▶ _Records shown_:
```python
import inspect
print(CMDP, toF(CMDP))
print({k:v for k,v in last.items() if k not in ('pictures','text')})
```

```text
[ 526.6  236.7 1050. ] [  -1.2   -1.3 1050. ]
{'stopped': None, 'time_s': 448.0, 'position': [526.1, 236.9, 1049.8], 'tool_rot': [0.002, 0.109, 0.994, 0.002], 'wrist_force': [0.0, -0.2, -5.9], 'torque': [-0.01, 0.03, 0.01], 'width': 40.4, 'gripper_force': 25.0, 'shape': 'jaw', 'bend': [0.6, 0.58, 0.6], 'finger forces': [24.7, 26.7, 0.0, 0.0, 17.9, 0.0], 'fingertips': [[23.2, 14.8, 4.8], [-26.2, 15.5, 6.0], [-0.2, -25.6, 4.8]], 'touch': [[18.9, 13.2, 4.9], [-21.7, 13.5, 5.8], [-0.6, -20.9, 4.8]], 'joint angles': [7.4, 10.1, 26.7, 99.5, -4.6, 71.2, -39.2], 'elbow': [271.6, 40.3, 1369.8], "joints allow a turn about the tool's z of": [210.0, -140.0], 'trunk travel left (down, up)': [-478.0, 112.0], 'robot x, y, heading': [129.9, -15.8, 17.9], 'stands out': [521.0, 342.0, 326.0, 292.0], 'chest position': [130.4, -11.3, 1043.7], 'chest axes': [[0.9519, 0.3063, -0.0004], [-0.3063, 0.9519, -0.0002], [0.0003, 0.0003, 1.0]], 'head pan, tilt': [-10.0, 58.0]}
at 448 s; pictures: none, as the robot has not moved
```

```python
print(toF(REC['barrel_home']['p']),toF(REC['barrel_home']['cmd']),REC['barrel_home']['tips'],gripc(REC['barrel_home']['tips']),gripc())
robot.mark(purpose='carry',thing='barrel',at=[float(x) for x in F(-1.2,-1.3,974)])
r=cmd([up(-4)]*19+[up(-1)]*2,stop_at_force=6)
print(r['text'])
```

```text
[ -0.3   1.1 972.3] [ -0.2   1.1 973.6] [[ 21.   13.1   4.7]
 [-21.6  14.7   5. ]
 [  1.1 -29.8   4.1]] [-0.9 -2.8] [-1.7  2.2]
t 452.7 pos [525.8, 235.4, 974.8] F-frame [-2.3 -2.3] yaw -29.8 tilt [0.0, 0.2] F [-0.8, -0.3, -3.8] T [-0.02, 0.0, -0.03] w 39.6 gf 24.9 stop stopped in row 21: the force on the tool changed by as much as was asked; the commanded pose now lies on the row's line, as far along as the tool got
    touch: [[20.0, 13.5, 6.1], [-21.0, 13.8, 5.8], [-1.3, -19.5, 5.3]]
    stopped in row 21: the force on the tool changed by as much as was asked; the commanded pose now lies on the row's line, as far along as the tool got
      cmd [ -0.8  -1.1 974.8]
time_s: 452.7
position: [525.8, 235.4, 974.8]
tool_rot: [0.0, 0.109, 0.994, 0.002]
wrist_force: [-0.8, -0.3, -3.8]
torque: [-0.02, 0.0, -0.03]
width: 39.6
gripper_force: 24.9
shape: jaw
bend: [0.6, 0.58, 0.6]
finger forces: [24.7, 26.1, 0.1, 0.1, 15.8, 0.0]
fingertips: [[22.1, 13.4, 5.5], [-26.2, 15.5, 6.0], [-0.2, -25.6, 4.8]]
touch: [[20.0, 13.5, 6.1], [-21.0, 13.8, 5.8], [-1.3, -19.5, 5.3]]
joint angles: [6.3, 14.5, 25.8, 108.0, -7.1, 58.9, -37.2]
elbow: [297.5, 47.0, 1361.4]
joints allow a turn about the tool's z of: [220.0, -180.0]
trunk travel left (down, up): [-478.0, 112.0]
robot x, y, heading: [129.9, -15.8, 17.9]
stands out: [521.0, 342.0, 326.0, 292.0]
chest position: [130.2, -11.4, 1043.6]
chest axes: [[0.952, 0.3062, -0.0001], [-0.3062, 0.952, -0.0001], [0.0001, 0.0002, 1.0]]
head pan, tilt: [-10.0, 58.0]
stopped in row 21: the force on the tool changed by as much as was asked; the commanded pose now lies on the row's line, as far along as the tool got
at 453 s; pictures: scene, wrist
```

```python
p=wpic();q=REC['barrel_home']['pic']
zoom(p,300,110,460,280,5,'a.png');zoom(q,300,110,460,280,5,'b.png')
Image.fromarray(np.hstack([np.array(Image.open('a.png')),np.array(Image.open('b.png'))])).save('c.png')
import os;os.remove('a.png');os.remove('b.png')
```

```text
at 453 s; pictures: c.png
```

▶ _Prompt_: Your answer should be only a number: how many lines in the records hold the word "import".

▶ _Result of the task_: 2